STERLING HEIGHTS, Mich. — Less than an hour’s drive from Ann Arbor, Macomb County has for years typified the trials and tribulations of the Rust Belt, a region comprised largely of white, blue-collar workers.

To political insiders and operatives, it is considered a hotbed of so-called Reagan Democrats — the traditionally Democratic voters from Midwestern, working-class areas who supported Republican Ronald Reagan in the 1980 and 1984 elections in opposition to the economic troubles they faced under former President Jimmy Carter, a Democrat.

Recent election cycles have shown the region can tilt either way. In 2004, President Bush edged out Democratic opponent John Kerry by less than two percent in Macomb but ultimately lost the state. Four years earlier, Bush lost the county by two percent to Democrat Al Gore.

In 2006, the county heavily supported Democratic Gov. Jennifer Granholm. During that same election, though, the county was staunch in its support for Proposal 2, which banned affirmative action at public institutions across the state. Macomb voters favored, by a 2-to-1 margin, the ballot initiative, which most Democratic and minority interest groups opposed. The county's vote raises the question of whether its voters will throw their support behind Barack Obama, the first black presidential nominee from a major party.

Volunteers at Obama’s field office in Sterling Heights said they have seen an unprecedented level of voter engagement and involvement this election. This election cycle, Macomb County Clerk Carmella Sabaugh said there have been about 600,000 to 700,000 registrations in Macomb, more than a 20 percent increase from the last presidential election. She said she expects “at least an 80 percent turnout” from voters on Election Day.

Volunteer Jim Keck, 61, said that this is the most energized election he’s seen in nearly 40 years.

“I haven’t assisted in a campaign like this since Eugene McCarthy in 1968,” Keck said. “For people my age, this is almost like the '60s all over again, and a lot of it is the enthusiasm of young people.”

Keck, a resident of Forest Park, Ill., said he was asked by the Obama campaign to travel and volunteer at an office in a nearby state because Obama has a sizable lead in polls in his home state.

Since arriving at the Sterling Heights office, Keck said he’s been “very pleasantly inspired by the people here.”

“I think this office is like a microcosm of what’s going on across the country,” he said. “We have every conceivable constituency of this county here, both racially and age-wise.”

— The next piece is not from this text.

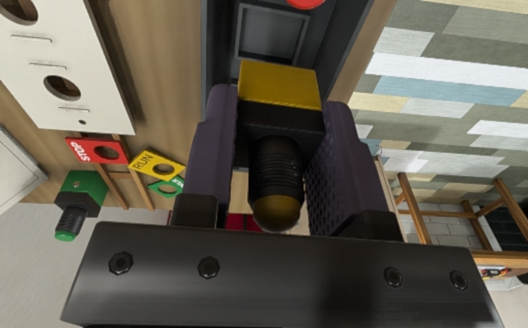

Sterling Heights resident Christine Powers, who has been volunteering at the office since the Democratic National Convention, said that as the election draws closer, she has seen more and more volunteers showing up at the office.

“It’s been really great, really great,” she said of the volunteer efforts. “Especially in the last few days, we’ve seen faces that we haven’t seen at all, coming in off the street.”

McCain volunteers in Macomb described similar experiences in telephone interviews last night, saying they’ve managed to find energized volunteers despite the Obama campaign’s financial advantage.

Warren resident Jessica Ciurla, who's been working at the campaign for about a month, said that at McCain’s Macomb office, there have been a lot of volunteers, “especially young people who are very excited to help John McCain.”

Sterling Heights resident Roger Lonsway, 49, said it was “disappointing” when McCain pulled resources out of Michigan, but that didn’t stop the efforts of volunteers in the state.

“He may have de-emphasized his campaign (in Michigan),” Lonsway said. “But we continued, and we never left the state and we’ve been making phone calls ever since that announcement was made.”

Ciurla agreed that McCain’s exit from the state didn’t significantly hurt their efforts.

“We are more grassroots, so we just make phone calls to people,” she said.